Beijing has deliberately fallen far short of both the letter and spirit of World Trade Organization (WTO) rules, requirements, and standards, according to a report issued by the Office of the U.S. Trade Representative (USTR).
Covering calendar year 2021, the document is the 20th such annual report prepared in accordance with the U.S.–China Relations Act of 2000, and assesses both China’s record of WTO compliance and China’s adherence to bilateral commitments made to the United States.
“China has not moved to embrace the market-oriented principles on which the WTO and its rules are based, despite the representations that it made when it joined 20 years ago,” USTR Ambassador Katherine Tai said in a Feb. 16 statement.
The Original Commitment
All nations that have joined the WTO have ostensibly done so with a full understanding of the expectations set forth in the Marrakesh Declaration of April 1994, which marked the end of the Uruguay Round negotiations, the report states. On that occasion, WTO members explicitly affirmed that the nature and purpose of the WTO is to promote a new age of economic cooperation characterized by a fair and transparent multilateral trading system.Adherence to Uruguay Round decisions and agreements meant pursuing open, market-oriented policies, and the members of the WTO understood that an authoritarian, state-dominated approach making use of heavy-handed embargoes and economic coercion was anathema to the commitments they had made.
China entered the WTO in December 2001 on the explicit condition that Chinese leaders agreed to pursue this classical liberal, free-market approach.
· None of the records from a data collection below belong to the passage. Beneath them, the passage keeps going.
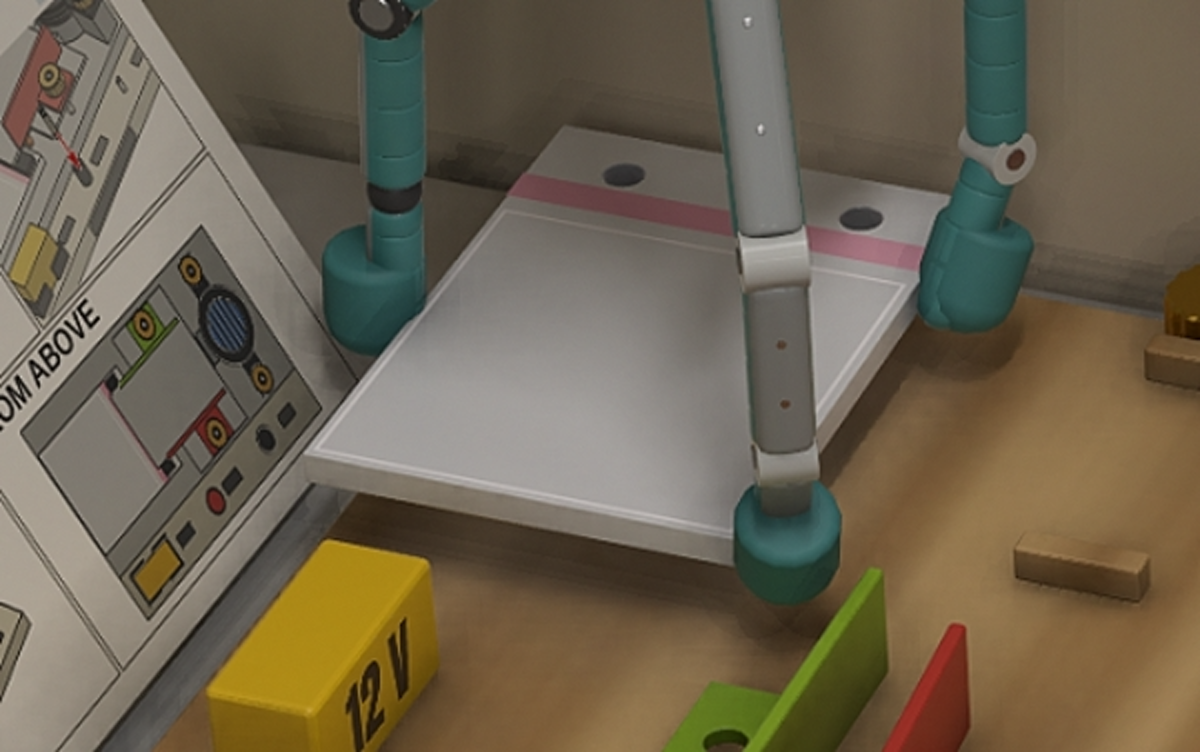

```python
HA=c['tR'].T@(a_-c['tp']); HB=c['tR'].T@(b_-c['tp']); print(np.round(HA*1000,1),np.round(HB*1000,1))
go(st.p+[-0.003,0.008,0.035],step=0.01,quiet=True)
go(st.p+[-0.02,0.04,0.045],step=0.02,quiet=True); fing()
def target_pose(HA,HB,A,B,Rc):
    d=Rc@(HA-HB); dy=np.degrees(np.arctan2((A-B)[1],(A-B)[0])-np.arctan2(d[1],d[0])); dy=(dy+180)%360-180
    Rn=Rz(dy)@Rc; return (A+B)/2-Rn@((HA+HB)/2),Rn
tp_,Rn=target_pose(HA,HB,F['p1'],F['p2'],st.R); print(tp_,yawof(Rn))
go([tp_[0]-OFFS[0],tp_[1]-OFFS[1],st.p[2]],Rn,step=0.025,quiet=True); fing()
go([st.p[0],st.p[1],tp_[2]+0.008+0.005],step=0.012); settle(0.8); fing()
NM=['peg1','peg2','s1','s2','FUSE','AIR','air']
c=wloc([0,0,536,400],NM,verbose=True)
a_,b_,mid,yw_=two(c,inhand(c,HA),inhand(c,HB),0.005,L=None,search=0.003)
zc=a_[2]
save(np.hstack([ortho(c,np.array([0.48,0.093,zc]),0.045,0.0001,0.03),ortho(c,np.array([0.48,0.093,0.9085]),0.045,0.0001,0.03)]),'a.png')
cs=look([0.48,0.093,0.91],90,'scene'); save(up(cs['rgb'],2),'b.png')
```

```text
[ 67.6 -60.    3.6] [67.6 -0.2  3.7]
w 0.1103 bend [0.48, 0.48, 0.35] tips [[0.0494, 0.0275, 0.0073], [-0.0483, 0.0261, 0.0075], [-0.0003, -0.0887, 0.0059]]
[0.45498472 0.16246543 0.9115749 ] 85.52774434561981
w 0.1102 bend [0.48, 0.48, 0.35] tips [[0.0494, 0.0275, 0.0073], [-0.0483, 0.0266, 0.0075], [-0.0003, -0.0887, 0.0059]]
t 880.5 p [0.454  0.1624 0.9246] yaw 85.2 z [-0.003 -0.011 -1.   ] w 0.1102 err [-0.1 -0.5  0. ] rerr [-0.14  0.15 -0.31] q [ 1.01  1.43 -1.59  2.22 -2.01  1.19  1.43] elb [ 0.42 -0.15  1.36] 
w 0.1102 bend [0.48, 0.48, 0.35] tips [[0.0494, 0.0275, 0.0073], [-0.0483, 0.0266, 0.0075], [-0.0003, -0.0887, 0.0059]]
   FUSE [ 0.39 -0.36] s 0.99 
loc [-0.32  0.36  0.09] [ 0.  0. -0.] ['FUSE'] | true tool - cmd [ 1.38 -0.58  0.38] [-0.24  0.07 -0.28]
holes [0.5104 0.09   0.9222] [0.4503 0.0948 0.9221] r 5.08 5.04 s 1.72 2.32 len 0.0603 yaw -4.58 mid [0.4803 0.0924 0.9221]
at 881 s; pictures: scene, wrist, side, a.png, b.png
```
For their part, other WTO members welcomed China on the understanding that the nation’s leaders would scrap state-dominated mercantilist practices and policies as part of the transition to a free-market system. Because of the amount of progress China needed to make to realize these goals, the nation’s WTO membership came with certain special safeguards providing for regular reviews of that progress and assessments of how far China still had to go.
Expectations Versus Reality
Those who had high hopes for China in the years since its WTO admission may find the report a sobering read.“China has a poor record when it comes to complying with WTO rules and observing the fundamental principles on which the WTO agreements are based—non-discrimination, openness, reciprocity, fairness and transparency,” the report states. “Too often, China flouts the rules to achieve industrial policy objectives. In addition, and of more serious concern to the United States and other WTO members, China has not made sufficient progress in transitioning to a market economy.”
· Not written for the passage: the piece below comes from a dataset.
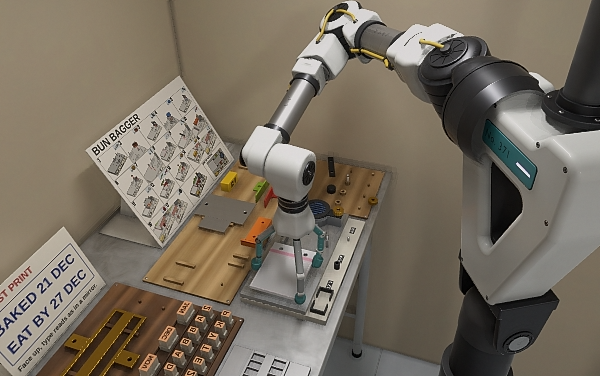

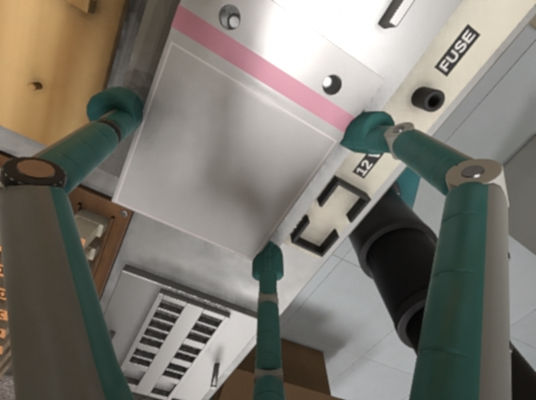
The flouting of WTO rules inflicts serious damage to industries and markets in the United States and other WTO member nations, the report states. Even while failing to play by the rules, Beijing has made use of the benefits of WTO membership, particularly of the access to other nations’ markets that membership entails, in order to become the largest trader in the WTO.
Far from pursuing a free-market approach, Beijing and the CCP have persistently intervened in the workings of businesses in China while limiting the access of foreign service suppliers and manufacturers to Chinese markets. The players that benefit most from this approach are state-owned enterprises and a few select corporations known as “national champions,” the report states.
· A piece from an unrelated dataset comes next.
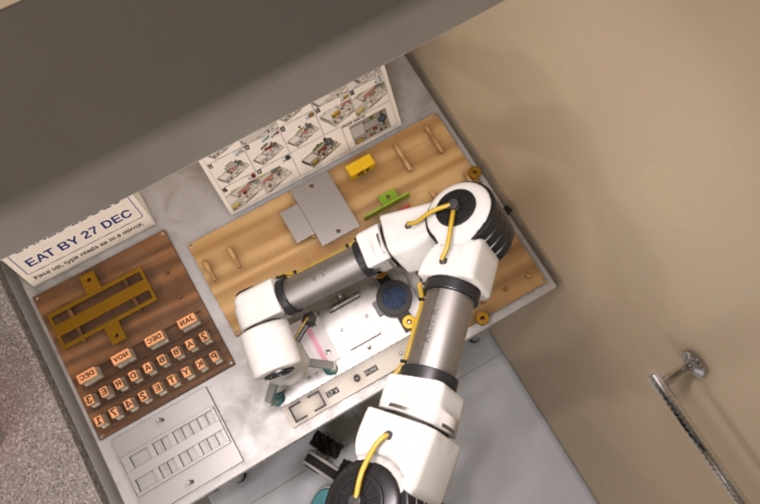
While conceding that China has met a few of the goals set under the “phase one” trade agreement signed with the U.S. in January 2020, the report notes that China has failed to implement some of the more important provisions of the deal, notably when it comes to conducting risk assessments on the use of ractopamine in swine and cattle. Ractopamine is a feed additive widely used in the United States but banned in China. Moreover, China didn’t come close to meeting its commitment to import at least $200 billion more in U.S. goods and services in 2020–21 than it imported in 2017.
‘Golden Shares’
While state intervention takes many forms, a common intervention in recent years is for the regime is to take “golden shares” in private Chinese firms. The government, making use of a guidance fund or other state-controlled tool, buys a stake in a firm and receives in return a seat on the board of directors or veto rights. This inevitably strengthens the hand of the regime and gives it more direct oversight of the firm’s decisions and operations.Although these practices may be seen as the fading vestiges of Beijing’s habitual management and guidance of the economy, the report emphasizes that these trends have gotten steadily worse, not better, in the years since China’s WTO accession.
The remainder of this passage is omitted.